Im Seniorenheim gab es jedoch eine Maskenpflicht. Zwar konnte Paula ohne Maske auf ihrem Zimmer sitzen, musste diese aber bei Besuchen der Heimmitarbeiter aufziehen. Hinzu kam, dass sie bei jeder Gelegenheit einen Corona-Test über sich ergehen lassen musste. Je nach Mitarbeiter war das extrem unangenehm bis sehr schmerzhaft – und sie war nun wirklich an Schmerzen gewöhnt. Sie hatte ihren Sohn doch noch von ihrer Unterbringung im Heim informiert und sprach auch wieder telefonisch mit ihm. Bei einem dieser Telefonate hatte er einen Satz gesagt, der sie doch grübeln ließ: „Du weißt doch, dass man dich und deine Generation vor und während des Krieges belogen hat. Unser Vater wies oft genug darauf hin.“ Das stimmte: Noch immer erinnerte sie sich an die Lüge vom bevorstehenden Endsieg, obwohl man mittlerweile auch ihr Elternhaus zerbombt hatte und sie bei fremden Menschen einquartiert waren.

Paula wurde immer schwächer, verlor auch zusehends ihren Lebensmut. Für was sollte sie noch leben, war doch das Leben eine einzige Qual geworden. Da gab es keinen Hoffnungsschimmer. Anfangs hatte sie geglaubt, dass die Sache innerhalb weniger Wochen überwunden sein würde. Doch nun waren es schon über zwei Jahre. Sie hatte keinerlei Kontakte mehr, auch Telefonate blieben weitestgehend aus. Gern hätte sie sich mit ihrem Sohn persönlich versöhnt, doch der durfte das Seniorenheim nicht ungeimpft betreten. Seine Maskenbefreiung würde man erst gar nicht akzeptieren.

Früher war Paula gern unter Menschen gewesen, hatte rauschende Feste gefeiert und im Mittelpunkt gestanden. Nun lebte sie völlig verlassen in diesem Vorzimmer zur Gruft. Hinzu kam, dass die völlig überlasteten Pflegekräfte auch nicht immer nett zu ihr waren und auch gar keine Zeit für sie hatten.

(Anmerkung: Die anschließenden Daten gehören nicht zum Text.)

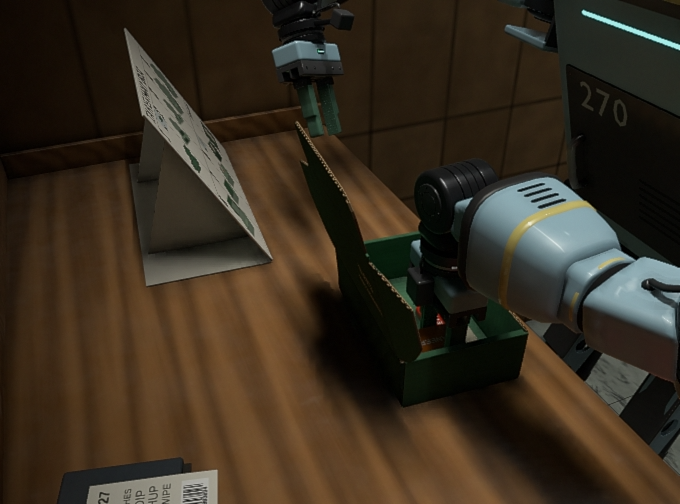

Dann rutschte sie morgens beim Gang zur Toilette aus und stürzte. Sie drückte die Glocke an ihrem Hals. Nach einer gefühlten Ewigkeit kamen die Pflegekräfte. Zunächst stülpten diese ihr die Maske über, obwohl sie vor Schmerzen laut stöhnte. Paula wurde auf der Fahrt zum Krankenhaus schwarz vor Augen. Sie bemerkte noch, wie man sie in den Operationssaal schob, hörte auch etwas von einer Notoperation, doch zu sehr belastete sie der Sauerstoffmangel. Dann wurde es endgültig schwarz um sie herum.